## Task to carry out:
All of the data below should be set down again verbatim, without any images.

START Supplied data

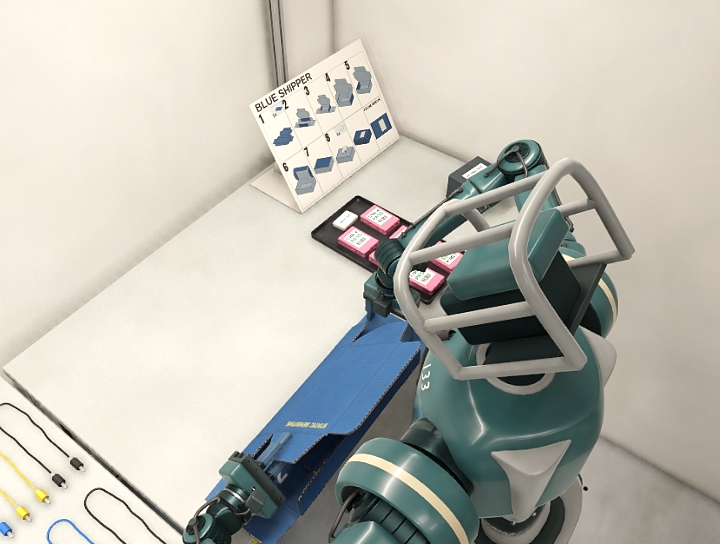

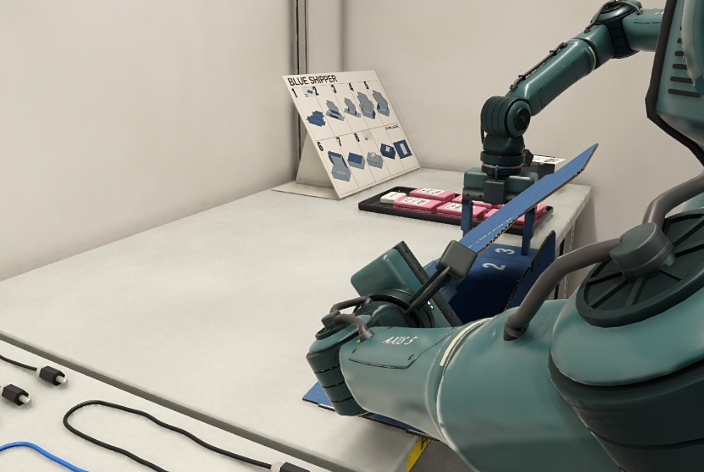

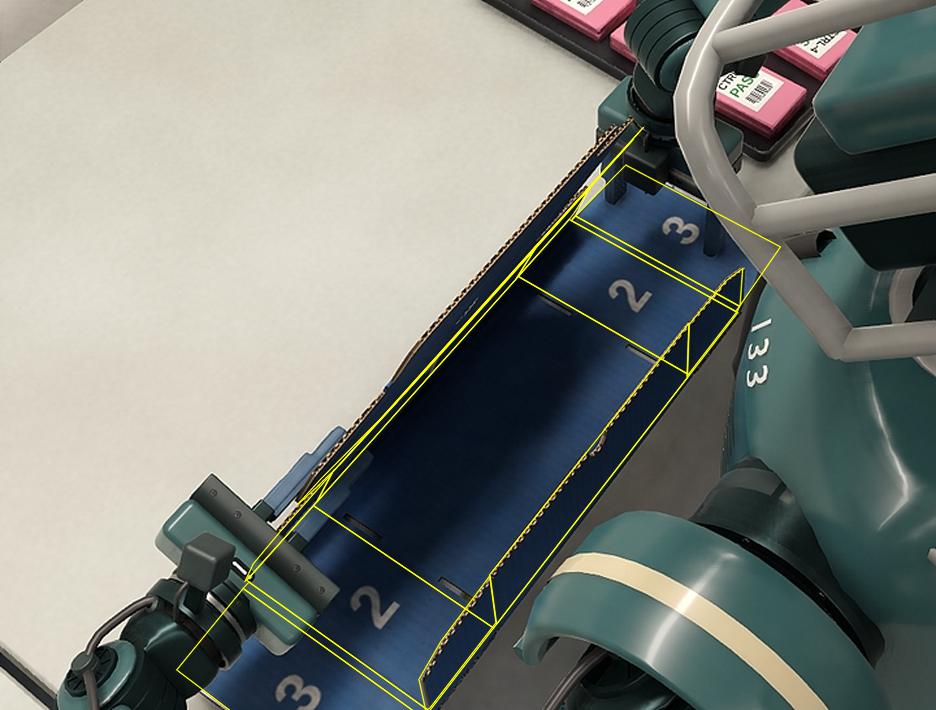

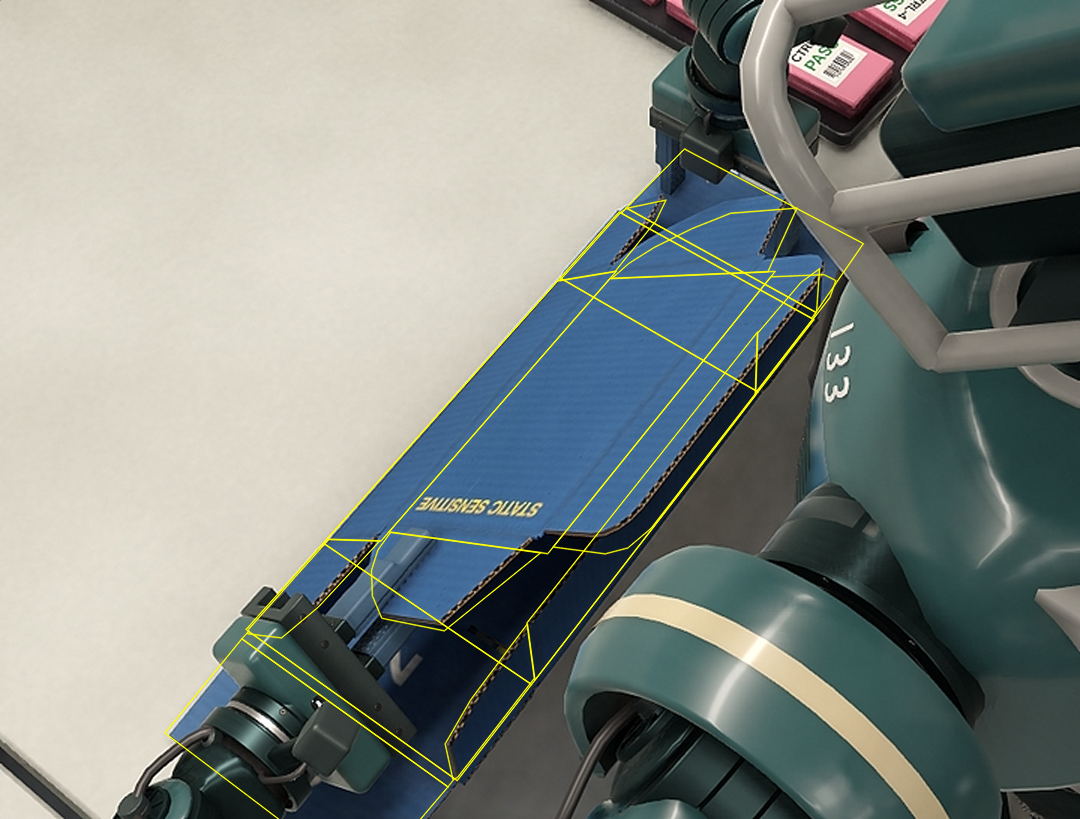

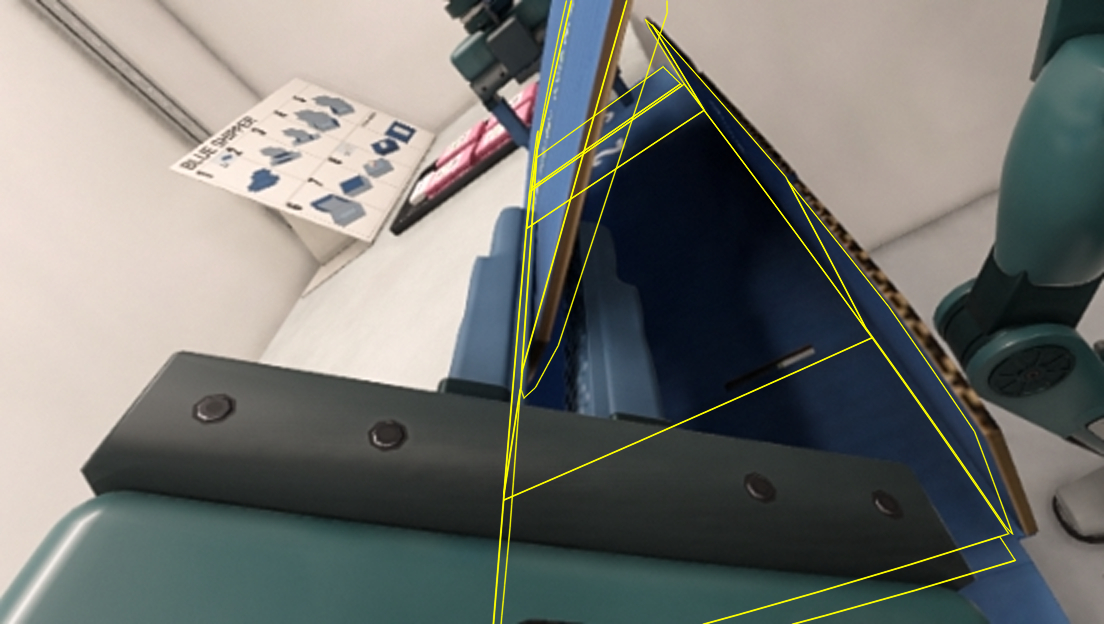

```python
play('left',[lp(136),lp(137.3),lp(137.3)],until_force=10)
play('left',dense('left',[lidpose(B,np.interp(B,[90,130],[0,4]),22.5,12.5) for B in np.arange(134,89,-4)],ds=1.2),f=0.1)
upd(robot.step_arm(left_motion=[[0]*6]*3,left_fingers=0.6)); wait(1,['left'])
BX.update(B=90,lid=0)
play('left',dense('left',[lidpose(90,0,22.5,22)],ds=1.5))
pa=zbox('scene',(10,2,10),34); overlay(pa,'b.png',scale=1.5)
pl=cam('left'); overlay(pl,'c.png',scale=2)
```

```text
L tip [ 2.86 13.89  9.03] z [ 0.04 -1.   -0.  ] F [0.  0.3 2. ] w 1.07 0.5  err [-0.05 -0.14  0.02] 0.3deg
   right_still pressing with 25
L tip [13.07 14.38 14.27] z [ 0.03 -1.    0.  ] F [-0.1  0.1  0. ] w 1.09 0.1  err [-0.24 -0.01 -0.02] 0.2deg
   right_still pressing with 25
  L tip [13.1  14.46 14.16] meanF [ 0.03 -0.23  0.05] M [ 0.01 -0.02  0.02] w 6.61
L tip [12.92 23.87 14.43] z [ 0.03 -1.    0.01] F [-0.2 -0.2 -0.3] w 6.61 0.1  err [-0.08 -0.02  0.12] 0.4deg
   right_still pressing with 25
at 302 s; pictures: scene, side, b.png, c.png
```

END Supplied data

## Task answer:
```python
play('left',[lp(136),lp(137.3),lp(137.3)],until_force=10)
play('left',dense('left',[lidpose(B,np.interp(B,[90,130],[0,4]),22.5,12.5) for B in np.arange(134,89,-4)],ds=1.2),f=0.1)
upd(robot.step_arm(left_motion=[[0]*6]*3,left_fingers=0.6)); wait(1,['left'])
BX.update(B=90,lid=0)
play('left',dense('left',[lidpose(90,0,22.5,22)],ds=1.5))
pa=zbox('scene',(10,2,10),34); overlay(pa,'b.png',scale=1.5)
pl=cam('left'); overlay(pl,'c.png',scale=2)
```

```text
L tip [ 2.86 13.89  9.03] z [ 0.04 -1.   -0.  ] F [0.  0.3 2. ] w 1.07 0.5  err [-0.05 -0.14  0.02] 0.3deg
   right_still pressing with 25
L tip [13.07 14.38 14.27] z [ 0.03 -1.    0.  ] F [-0.1  0.1  0. ] w 1.09 0.1  err [-0.24 -0.01 -0.02] 0.2deg
   right_still pressing with 25
  L tip [13.1  14.46 14.16] meanF [ 0.03 -0.23  0.05] M [ 0.01 -0.02  0.02] w 6.61
L tip [12.92 23.87 14.43] z [ 0.03 -1.    0.01] F [-0.2 -0.2 -0.3] w 6.61 0.1  err [-0.08 -0.02  0.12] 0.4deg
   right_still pressing with 25
at 302 s; pictures: scene, side, b.png, c.png
```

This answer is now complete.